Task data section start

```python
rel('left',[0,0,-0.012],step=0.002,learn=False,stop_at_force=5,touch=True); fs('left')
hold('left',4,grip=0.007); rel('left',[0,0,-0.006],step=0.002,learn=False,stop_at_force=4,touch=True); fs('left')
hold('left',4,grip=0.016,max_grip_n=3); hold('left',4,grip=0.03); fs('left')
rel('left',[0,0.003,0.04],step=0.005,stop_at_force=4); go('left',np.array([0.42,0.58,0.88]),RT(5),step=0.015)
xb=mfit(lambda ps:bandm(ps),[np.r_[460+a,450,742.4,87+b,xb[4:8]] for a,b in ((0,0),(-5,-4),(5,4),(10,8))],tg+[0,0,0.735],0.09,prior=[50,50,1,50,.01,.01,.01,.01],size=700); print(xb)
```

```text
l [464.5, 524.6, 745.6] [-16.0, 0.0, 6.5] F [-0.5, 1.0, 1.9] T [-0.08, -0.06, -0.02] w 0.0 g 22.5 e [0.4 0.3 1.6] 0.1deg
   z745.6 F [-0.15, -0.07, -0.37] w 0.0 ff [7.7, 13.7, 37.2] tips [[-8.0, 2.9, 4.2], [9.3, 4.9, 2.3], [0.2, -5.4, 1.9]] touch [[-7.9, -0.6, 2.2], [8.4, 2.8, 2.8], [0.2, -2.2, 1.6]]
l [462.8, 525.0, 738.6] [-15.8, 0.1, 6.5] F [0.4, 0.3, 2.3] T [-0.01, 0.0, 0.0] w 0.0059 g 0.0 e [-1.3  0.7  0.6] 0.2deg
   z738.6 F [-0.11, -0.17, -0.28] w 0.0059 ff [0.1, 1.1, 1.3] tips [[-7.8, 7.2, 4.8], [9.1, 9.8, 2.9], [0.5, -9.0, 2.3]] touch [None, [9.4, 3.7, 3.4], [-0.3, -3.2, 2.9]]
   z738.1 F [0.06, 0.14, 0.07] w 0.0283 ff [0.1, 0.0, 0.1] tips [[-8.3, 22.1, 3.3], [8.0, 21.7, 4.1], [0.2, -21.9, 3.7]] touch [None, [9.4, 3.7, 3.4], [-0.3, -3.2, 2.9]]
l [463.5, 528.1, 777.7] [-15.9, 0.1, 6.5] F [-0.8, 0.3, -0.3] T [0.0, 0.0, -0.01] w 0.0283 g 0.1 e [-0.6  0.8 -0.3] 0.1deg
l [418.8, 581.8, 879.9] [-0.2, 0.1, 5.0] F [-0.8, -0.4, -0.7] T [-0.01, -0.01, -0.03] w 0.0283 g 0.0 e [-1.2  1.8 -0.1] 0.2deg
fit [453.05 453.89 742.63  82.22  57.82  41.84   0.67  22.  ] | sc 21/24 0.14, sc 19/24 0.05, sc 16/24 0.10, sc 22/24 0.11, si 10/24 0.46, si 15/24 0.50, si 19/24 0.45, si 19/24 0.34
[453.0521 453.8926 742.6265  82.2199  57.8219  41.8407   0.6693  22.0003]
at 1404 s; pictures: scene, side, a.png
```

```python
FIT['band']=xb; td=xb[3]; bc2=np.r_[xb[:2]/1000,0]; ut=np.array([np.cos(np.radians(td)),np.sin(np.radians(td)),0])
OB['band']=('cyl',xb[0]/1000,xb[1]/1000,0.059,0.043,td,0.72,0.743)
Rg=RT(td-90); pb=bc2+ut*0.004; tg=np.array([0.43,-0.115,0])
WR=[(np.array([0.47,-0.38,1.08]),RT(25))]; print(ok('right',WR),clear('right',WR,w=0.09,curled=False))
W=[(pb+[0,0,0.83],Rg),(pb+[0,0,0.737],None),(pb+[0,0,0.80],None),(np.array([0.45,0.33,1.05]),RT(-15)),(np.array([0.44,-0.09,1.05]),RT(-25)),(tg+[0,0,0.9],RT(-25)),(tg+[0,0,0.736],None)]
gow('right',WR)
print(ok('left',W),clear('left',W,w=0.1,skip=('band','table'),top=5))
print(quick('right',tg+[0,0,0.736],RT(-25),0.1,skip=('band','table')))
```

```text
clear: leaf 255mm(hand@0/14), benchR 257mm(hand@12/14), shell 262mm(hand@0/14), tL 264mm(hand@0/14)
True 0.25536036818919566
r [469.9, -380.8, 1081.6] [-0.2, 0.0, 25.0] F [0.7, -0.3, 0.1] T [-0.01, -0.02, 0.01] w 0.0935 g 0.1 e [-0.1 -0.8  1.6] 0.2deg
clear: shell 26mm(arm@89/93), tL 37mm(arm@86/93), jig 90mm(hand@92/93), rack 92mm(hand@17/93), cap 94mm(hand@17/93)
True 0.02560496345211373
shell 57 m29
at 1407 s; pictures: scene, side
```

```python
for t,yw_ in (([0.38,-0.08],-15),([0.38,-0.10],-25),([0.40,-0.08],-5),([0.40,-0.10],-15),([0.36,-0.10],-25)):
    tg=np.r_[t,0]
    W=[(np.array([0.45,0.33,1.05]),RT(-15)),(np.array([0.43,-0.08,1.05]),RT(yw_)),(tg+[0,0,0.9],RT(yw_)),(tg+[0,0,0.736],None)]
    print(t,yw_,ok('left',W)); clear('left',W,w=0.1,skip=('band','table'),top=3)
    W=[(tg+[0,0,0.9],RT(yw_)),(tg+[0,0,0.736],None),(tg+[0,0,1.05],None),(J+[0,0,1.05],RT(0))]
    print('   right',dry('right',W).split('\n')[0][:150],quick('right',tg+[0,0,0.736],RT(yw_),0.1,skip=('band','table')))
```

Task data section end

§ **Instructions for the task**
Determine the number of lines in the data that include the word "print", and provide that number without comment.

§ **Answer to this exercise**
6